A sed or awk solution would probably be shorter, but here's one for Perl:

perl -F/,/ -ane 'print if $F[<INDEX>] eq "<VALUE>"`

where <INDEX> is 0-based (0 for first column, 1 for 2nd column, etc.)

mobrule
+1  A: 

Using awk:

export INDEX=2
export VALUE=bar

awk -F, '$'$INDEX' ~ /^'$VALUE'$/ {print}' inputfile.csv

Edit: As per Dennis Williamson's excellent comment, this could be much more cleanly (and safely) written by defining awk variables using the -v switch:

awk -F, -v index=$INDEX -v value=$VALUE '$index == value {print}' inputfile.csv

Jeez...with variables, and everything, awk is almost a real programming language...

Nate Kohl
The exports are likely unnecessary. And you should use `awk's` variable-passing feature, otherwise the quoting can get hairy: `awk -F, -v index=$INDEX -v value=$VALUE '$index == value {print}' inputfile.csv`
Dennis Williamson
+1  A: 
index=1
value=2
awk -F"," -v i=$index -v v=$value '$(i)==v' file
ghostdog74
+2  A: 

CSV isn't quite that simple. Depending on the limits of the data you have, you might have to worry about quoted values (which may contain commas and newlines) and escaping quotes.

So if your data are restricted enough can get away with simple comma-splitting fine, shell script can do that easily. If, on the other hand, you need to parse CSV ‘properly’, bash would not be my first choice. Instead I'd look at a higher-level scripting language, for example Python with a csv.reader.

bobince
+2  A: 

As an alternative to cut- or awk-based one-liners, you could use the specialized csvtool aka ocaml-csv:

$ cat yourfile | csvtool -t ',' col "$index" - | grep "$value"

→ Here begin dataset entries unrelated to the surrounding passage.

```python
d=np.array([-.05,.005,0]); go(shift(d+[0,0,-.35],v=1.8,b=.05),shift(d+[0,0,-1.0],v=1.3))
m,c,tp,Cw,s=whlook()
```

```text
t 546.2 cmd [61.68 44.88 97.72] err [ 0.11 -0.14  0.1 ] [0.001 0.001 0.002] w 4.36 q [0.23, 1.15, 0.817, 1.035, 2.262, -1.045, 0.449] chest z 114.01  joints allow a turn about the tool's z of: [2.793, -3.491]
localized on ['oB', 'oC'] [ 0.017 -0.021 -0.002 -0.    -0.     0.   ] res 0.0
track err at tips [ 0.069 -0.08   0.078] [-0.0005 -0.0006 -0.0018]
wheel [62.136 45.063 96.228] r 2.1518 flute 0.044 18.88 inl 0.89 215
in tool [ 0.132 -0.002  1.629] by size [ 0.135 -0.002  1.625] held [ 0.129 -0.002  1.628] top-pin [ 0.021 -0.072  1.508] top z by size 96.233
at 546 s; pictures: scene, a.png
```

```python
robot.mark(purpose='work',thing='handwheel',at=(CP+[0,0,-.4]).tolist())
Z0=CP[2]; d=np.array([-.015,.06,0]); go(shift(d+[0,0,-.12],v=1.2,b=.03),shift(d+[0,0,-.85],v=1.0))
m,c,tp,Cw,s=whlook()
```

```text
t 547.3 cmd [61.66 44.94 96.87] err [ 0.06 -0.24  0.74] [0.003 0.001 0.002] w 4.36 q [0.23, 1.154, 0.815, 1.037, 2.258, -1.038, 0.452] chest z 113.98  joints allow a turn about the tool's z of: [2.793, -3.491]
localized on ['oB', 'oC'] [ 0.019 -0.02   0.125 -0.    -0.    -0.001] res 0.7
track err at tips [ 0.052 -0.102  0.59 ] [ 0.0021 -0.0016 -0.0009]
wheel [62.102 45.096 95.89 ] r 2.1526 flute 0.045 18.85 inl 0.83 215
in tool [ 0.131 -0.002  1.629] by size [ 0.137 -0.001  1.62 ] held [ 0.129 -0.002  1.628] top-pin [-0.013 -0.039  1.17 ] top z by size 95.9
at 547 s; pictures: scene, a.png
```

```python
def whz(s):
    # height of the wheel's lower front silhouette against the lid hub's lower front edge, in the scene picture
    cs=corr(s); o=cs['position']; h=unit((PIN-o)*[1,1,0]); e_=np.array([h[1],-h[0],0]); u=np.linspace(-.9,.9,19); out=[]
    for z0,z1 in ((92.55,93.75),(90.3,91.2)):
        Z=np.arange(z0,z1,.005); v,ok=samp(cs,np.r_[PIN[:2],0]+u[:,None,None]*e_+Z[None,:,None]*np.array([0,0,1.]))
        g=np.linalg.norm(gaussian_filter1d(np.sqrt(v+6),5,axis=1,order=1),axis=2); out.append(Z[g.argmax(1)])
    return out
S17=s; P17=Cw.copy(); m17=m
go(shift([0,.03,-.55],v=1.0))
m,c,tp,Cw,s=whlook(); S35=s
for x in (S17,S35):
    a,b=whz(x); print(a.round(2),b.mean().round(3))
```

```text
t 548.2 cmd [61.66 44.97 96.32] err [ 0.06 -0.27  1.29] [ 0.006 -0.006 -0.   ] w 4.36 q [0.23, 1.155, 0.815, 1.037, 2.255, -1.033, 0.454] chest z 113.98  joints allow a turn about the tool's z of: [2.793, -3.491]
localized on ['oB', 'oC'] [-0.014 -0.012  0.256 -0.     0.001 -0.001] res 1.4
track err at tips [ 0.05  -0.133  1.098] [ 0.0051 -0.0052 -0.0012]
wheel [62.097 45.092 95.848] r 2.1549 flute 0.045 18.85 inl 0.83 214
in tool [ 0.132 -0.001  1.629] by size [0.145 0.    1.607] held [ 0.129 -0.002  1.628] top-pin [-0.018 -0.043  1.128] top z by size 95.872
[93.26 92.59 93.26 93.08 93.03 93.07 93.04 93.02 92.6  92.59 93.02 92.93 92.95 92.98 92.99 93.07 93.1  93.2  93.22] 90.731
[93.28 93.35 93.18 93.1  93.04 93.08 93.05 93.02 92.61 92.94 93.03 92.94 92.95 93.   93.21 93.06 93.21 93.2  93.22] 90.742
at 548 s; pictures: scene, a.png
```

According to the docs, it handles escaping, quoting, etc.

Andrey Vlasovskikh
A: 

In a CSV file, each field is separated by a comma. The problem is, a field itself might have an embedded comma:

Name,Phone
"Woo, John",425-555-1212

You really need a library package that offer robust CSV support instead of relying on using comma as a field separator. I know that scripting languages such as Python has such support. However, I am comfortable with the Tcl scripting language so that is what I use. Here is a simple Tcl script which does what you are asking for:

#!/usr/bin/env tclsh

package require csv 
package require Tclx

# Parse the command line parameters
lassign $argv fileName columnNumber expectedValue

# Subtract 1 from columnNumber because Tcl's list index starts with a
# zero instead of a one
incr columnNumber -1

for_file line $fileName {
    set columns [csv::split $line]
    set columnValue [lindex $columns $columnNumber]
    if {$columnValue == $expectedValue} {
        puts $line
    }   
}

Save this script to a file called csv.tcl and invoke it as:

$ tclsh csv.tcl filename indexNumber expectedValue

Explanation

The script reads the CSV file line by line and store the line in the variable $line, then it split each line into a list of columns (variable $columns). Next, it picks out the specified column and assigned it to the $columnValue variable. If there is a match, print out the original line.